Chocolate "Frosting"

  • 3/4 cup semisweet chocolate chips
  • 1/2 tsp coconut oil

Instructions

  • Preheat oven to 350°.
  • Spray two donut pans (for total of 12 donuts) with cooking spray.
    *If you don't have a donut pan, use a muffin pan.
  • In a medium mixing bowl, whisk together all dry ingredients: rice flour, cocoa powder, baking powder, baking soda, and salt.
  • In a separate bowl, mix together all wet ingredients: mashed banana (make sure your banana is really, really well mashed), pumpkin puree, egg whites, and peppermint extract.
  • Whisk together wet and dry ingredients until well combined.
  • Pour batter into greased baking pan and spread evenly.
  • Bake for 15 minutes.
    *This baking time will be the same whether you are using a donut pan or a muffin pan.
  • Allow donuts/muffins to cool completely before moving onto the chocolate frosting.

Chocolate "Frosting"

  • In a microwave safe bowl, microwave your chocolate chips and coconut oil until completely melted. I microwave in 30 second intervals, stirring between each round, until the chocolate has melted completely.
  • Using a knife or small offset spatula, evenly frost all of your donuts/muffins.

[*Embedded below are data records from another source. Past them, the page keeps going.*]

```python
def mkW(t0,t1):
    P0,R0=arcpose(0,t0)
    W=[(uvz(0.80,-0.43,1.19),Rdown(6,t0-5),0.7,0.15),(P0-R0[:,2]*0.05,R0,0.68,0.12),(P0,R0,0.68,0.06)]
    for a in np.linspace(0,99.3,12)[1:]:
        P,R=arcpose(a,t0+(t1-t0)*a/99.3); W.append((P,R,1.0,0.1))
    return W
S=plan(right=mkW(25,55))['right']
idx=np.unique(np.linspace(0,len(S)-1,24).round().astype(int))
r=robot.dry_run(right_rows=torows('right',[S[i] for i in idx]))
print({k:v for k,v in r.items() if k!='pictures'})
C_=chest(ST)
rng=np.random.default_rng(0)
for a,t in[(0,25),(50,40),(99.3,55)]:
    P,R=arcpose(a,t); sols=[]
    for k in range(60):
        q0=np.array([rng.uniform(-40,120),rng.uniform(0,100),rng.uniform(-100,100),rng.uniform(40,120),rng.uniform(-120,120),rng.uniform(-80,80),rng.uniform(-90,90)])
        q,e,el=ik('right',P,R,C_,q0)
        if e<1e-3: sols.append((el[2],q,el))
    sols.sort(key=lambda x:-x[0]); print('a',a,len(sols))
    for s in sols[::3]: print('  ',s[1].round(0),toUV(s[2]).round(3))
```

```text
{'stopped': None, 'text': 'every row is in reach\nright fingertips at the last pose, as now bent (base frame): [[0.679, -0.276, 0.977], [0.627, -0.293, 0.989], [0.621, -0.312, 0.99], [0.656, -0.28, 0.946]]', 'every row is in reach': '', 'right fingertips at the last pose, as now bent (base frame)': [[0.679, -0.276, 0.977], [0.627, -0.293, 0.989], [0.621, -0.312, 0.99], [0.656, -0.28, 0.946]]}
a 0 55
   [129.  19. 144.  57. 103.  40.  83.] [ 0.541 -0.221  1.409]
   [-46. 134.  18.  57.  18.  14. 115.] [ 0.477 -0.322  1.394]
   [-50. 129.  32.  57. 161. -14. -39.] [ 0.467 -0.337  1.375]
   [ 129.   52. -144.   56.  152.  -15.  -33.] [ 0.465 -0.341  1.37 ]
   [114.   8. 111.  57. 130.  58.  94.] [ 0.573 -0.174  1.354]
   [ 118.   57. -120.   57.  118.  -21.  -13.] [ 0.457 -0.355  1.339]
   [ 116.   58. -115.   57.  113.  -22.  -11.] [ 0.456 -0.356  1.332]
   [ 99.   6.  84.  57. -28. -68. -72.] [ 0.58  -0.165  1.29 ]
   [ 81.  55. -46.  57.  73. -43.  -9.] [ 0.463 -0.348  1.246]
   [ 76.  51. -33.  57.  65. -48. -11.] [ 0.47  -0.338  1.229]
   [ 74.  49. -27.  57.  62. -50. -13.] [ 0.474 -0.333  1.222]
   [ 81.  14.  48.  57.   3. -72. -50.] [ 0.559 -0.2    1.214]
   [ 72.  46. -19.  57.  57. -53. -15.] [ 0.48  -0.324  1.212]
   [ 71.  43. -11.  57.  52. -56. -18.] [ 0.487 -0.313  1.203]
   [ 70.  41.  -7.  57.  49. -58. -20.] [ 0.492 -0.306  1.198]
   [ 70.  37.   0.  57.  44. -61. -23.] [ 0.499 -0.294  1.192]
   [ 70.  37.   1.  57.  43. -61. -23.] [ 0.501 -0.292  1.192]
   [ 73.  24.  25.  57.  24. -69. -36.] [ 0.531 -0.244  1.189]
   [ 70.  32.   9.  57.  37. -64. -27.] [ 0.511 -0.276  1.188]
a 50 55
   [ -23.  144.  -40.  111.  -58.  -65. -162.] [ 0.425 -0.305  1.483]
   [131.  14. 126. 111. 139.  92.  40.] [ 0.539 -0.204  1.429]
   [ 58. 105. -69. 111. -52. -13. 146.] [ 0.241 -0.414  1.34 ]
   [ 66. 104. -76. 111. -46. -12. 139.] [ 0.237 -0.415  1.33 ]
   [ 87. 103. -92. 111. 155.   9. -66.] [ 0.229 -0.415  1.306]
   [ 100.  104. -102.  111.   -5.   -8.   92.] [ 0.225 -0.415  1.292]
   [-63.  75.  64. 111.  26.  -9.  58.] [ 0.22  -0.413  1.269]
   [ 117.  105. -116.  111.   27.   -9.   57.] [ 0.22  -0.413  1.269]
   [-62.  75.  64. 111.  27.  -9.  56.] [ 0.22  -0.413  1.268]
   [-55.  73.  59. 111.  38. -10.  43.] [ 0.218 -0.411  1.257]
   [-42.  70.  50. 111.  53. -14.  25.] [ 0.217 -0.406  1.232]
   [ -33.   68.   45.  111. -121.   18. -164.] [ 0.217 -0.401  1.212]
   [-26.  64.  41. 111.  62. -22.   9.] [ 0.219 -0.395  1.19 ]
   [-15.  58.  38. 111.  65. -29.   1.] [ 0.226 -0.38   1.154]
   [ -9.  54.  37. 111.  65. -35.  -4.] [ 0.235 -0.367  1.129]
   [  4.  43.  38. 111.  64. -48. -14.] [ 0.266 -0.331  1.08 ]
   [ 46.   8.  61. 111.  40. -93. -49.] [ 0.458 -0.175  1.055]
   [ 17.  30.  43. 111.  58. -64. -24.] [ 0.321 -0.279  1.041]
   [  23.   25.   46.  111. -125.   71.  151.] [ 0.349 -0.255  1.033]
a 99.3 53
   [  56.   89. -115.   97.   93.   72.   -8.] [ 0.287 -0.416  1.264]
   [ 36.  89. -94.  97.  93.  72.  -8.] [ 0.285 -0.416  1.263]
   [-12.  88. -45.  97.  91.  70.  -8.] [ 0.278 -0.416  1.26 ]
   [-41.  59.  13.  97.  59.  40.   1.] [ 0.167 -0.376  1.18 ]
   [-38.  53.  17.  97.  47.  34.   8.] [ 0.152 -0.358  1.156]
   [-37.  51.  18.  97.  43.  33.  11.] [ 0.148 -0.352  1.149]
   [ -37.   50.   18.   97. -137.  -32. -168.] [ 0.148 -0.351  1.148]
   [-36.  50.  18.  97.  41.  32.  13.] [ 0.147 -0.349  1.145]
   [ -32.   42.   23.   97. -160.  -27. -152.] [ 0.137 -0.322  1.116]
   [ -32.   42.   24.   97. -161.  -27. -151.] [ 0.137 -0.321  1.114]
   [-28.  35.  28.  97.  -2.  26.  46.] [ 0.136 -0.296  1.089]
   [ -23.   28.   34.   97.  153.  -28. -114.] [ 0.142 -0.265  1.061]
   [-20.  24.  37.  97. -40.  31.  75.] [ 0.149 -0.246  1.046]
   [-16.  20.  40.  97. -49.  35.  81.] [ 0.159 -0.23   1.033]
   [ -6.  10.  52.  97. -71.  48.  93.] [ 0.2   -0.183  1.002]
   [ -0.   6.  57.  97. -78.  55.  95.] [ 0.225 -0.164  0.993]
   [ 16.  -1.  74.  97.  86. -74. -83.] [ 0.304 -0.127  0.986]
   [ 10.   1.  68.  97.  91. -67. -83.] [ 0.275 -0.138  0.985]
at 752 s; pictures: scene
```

Allow the chocolate to set at room temperature.

Additional Notes:

  • Any leftover donuts should be stored in the fridge.
  • If you know you're not going to eat an entire batch within 7-8 days, only frost what you think you will eat. Otherwise, store the unfrosted donuts in a ziplock in the fridge or freezer. If storing in the freezer, wrap in aluminum foil before placing in the ziplock. Allow donuts to thaw completely before topping with chocolate.